Laurel is comfortably detached from reality, but the paranormal activity has her suddenly wondering if her visions are hallucinations or hauntings. Could she be a Seer meeting spirits from other realms, or is her mental health simply fracturing? Quietly determined and losing sense of time and place, she feels compelled to correct the paranormal disharmony. If not to rescue the wedding ceremony, to understand the messages behind her hallucinations. Tenney reflects a deep understanding of (and compassion for) Laurel as an unreliable narrator. I frequently felt overwhelmed by waves of emotion about the care and consistency written into Laurel’s mental health troubles. Her internal dialogue is an endless sea of mental math to determine symptoms from reality. It’s an accurate, insightful representation of a coping method many readers will be familiar with.
“I almost drowned once,” she blurted, unsure why. “Right here.”
“I know,” he said. “I think that’s why my mind is conjuring you now.”
One of Fisher’s Luck’s most intriguing storylines follows a spirit who appears to Laurel but believes that she has appeared to him. He recognizes her as the girl who was rescued from drowning. He was on the beach that day, but there’s a deeper connection. Both characters have traumatic pasts (he was catastrophically struck by lightning as a child) that corrupted the reliability of their memories, making it difficult to navigate their shared history.
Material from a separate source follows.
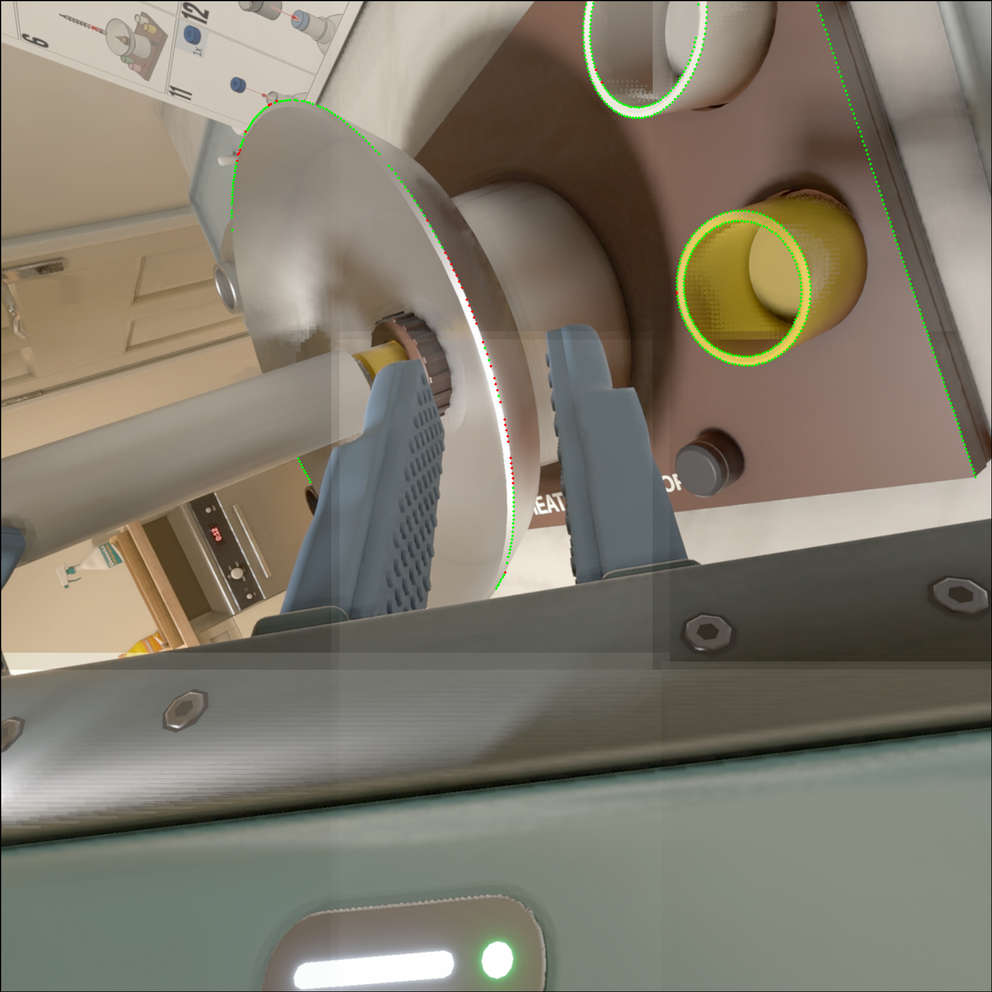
The author strategically deploys shocking reveals like a well-timed wave, slowly building a sense of dread from a direction we aren’t even watching, knocking us off our feet and leaving us to tread water, gasping for air as we recalibrate reality.
Late in the novel, a sharp, unexpected turn takes this moody mystery into sci-fi conspiracy territory and feels slightly disconnected to the story, devoid of its dreamlike magic. Readers may be turned off by this twist (or, like me, find themselves losing interest in new characters), but Fisher’s Luck does return to itself with all the heart and intrigue we’ve come to love.
Fans of the time-loop murder-mystery show Bodies (especially if they liked its time-machine conspiracy twist) and missing-person thriller Caddo Lake will be captivated by Fisher’s Luck. It’s perfect for readers who can’t resist diving into haunted histories and can’t get enough of dark mysteries set by the sea. If you were entranced by the Dead Boy Detectives entering the nightmare memory-loop of a haunted family home and the representation of the mind as a physical place to unpack memories in The Flight Attendant or Locke & Key, you’ll love spending time with Laurel. This book is for readers who believe that a historically unreliable, potentially unhinged woman who trusts herself to save the day may actually be onto something—and would follow her to the edge of the world even if she isn’t.
Laurel finds her way back to the ominous beach setting of her cousin’s all-but-abandoned wedding, where Fisher’s Luck ends on a full-circle note that had my heart soaring and my fingers frantically typing to search for the sequel. There are intriguing unanswered layers to the problems Laurel solved and the lives she saved, but more than anything, I can’t wait to reunite with the strange, passionate misunderstood residents of this seaside town, who charmed me and captured my heart. Do yourself a favor and let the siren song of Fisher’s Luck lure you in.